How about another approach - a little different. Are you perhaps afraid of what OTHERS will think of you if you mention God? This is another very big possibility for many. In our scientific, post modern culture, God is some archaic remnant of past, ignorant generations. Let me give an analogy. Although it is perfectly normal now, when I was a child, nearly all women were mothers and 'home-makers'. Then the 'feminist' movement came along, and it became nearly shameful for a woman NOT to have a job or career outside the home. Women who wanted to simply be mothers and home-makers were even shunned to some degree. I even remember walking down the street in downtown Seattle one day and realizing I no longer ever saw women (other than very old women) in skirts or dresses. It was as if all of a sudden, all women were required to wear pants, whereas prior to that you rarely saw women in pants. ( I know this is partly due to styles which come and go, but his was different.) Of course as time went by, it no longer became unacceptable to be a mother only, and many women re-asserted their right to stay at home if they wanted. (And of course, there was the option for dads to stay at home as well.)

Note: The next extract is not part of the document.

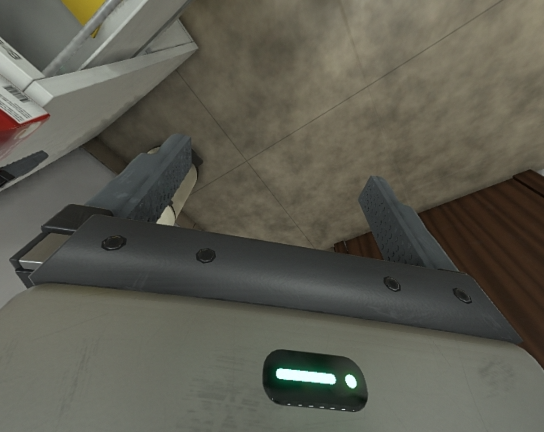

So, in this culture, where God tends to be seen as the archaic remnant of a negative, patriarchical, destructive culture, why not choose philosophies which denied God's existence, or at the very least ignores it. And by claiming a belief in, or allegiance to God, you are essentially saying that "I am a completely backwards and ignorant, non-thinking, acceptor of a childish myth!"
Anyway, as I am myself VERY guilty of promoting an advaitic-like philosophy for many years, based on my own direct recognition of an Infinite, and Absolute Self, I never denied the possibility of a Personalized Godhead. In fact, by definition, if God is Everything, God must be both personal and impersonal, infinite and finite. And that in our desire to make the Absolute fit OUR ideas of what it should be, rather than truly delving into the depts of it, we may VERY well throw the baby out with the bathwater. And that is a very 'egoic' thing to do.
So once more, "Does the word God scare you?"